2. This Court accepts the conclusion of the Interstate Commerce Commission and the district court that the two carrier plaintiffs in this suit -- one operating a switching railroad in St. Louis, Missouri, and the other a coal-carrying railroad in Illinois, the two being separated by 12 miles and communicating only over the tracks and bridge of a terminal company -- were not proved to be under common control and management and operated as a single system within the meaning of par.(6), § 15a of the Interstate Commerce Act. P. 483.
3. Where a carrier resists by suit a recapture order made by the Commission under § 15a, denying, unsuccessfully but bona fide and under circumstances justifying the contest, that there was any excess income, no interest should be imposed for any time prior to the final order of the district court. P. 483.
4. Recapture of excess earnings of a carrier, under pars.(5) and (6) of § 15a of the Act, does not depend upon a prior fixing of a general level of rates intended to yield fair return upon the aggregate value of carrier property, either as a whole or in some prescribed rate or territorial group, under pars. (5) and (6). Id.
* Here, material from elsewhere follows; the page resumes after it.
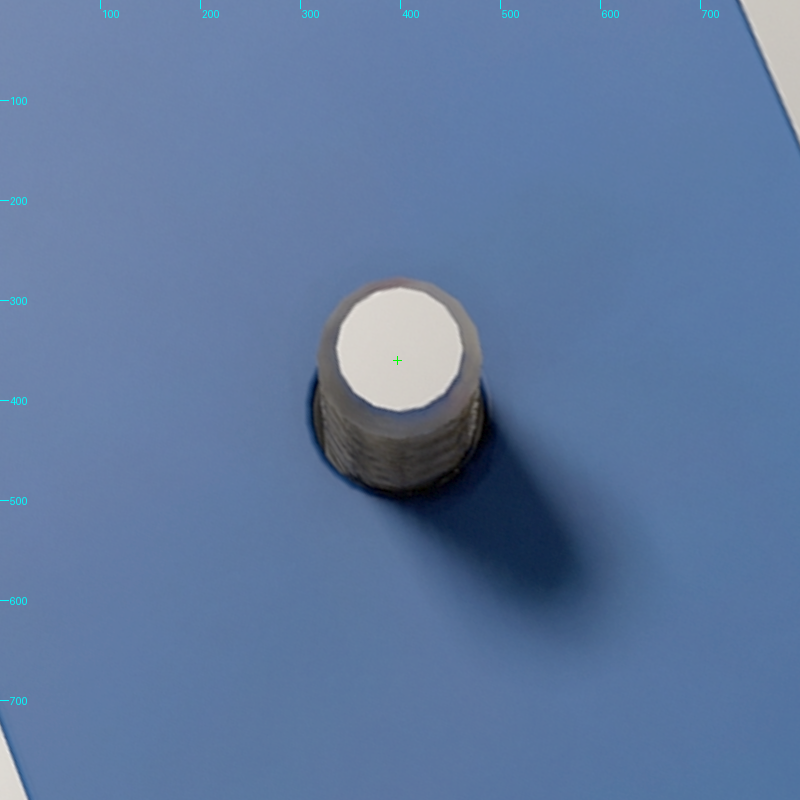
5. Under par.(4) of § 15a, which directs that, in determining values of railway property for purposes of recapture, the Commission
shall give due consideration to all the elements of value recognized by the law of the land for ratemaking purposes, and shall give to the property investment account of the carriers only that consideration which under such law it is entitled to in establishing values for ratemaking purposes,
it is the duty of the Commission to give consideration to present or reproduction costs in estimating the value of a carrier’s property. P. 484.
6. It appearing from the report of the Commission in this case, and from opinions delivered by some of its members, that reproduction costs were not considered, the order is invalid because of failure to obey this mandate of the statute. P. 485.
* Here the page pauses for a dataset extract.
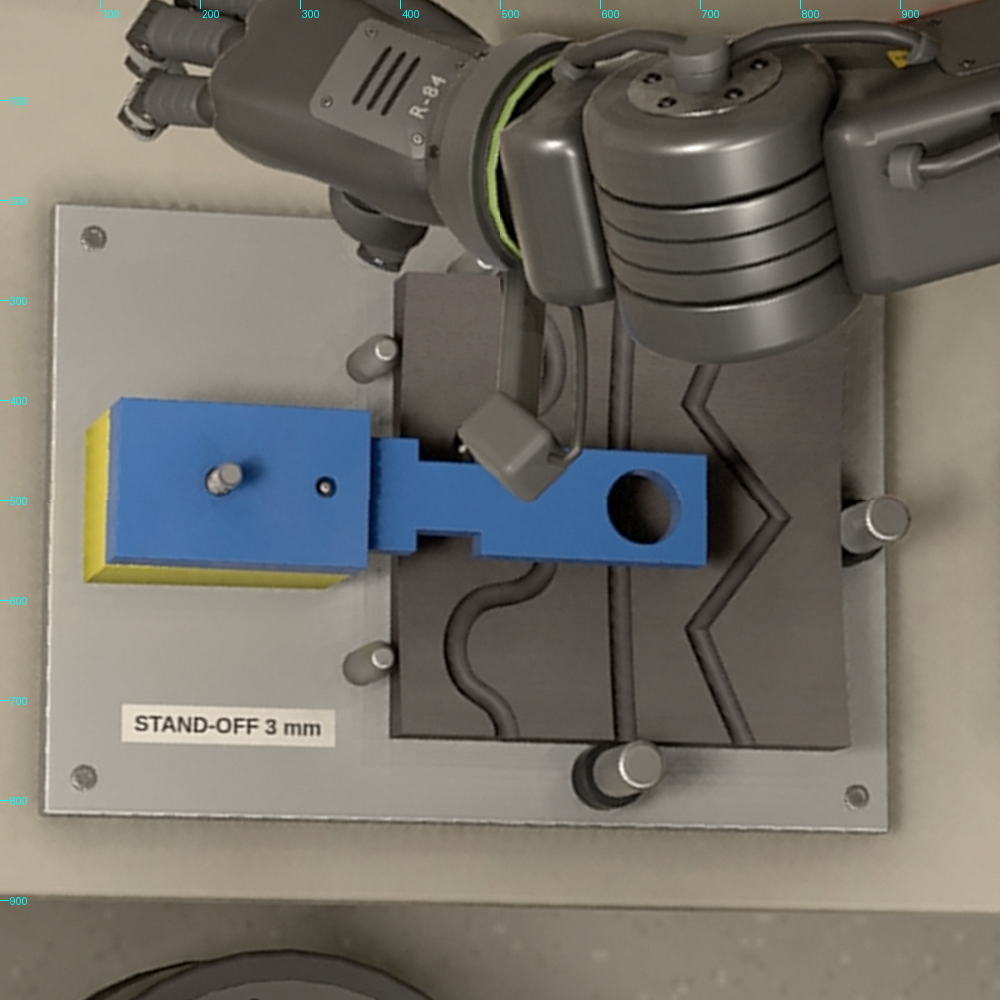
7. The weight to be accorded to reproduction costs in valuing railroad property for recaption purposes is not a matter before the Court in this case. P. 487.
8. As the making of a recaption order without consideration of reproduction costs in valuing the property is beyond the power conferred on the Commission by the statute, an order so made cannot be sustained upon the ground that the income it permits the railroad to retain is sufficient to negative any suggestion of confiscation. Id.
22 F.2d 980 reversed.
Cross-appeals from a decree of the district court, three judges sitting, in a suit brought by the two railway companies to set aside a recaption order of the Interstate Commerce Commission. The decree annulled so much of the order as provided for payment of interest, but, in other respects, denied relief.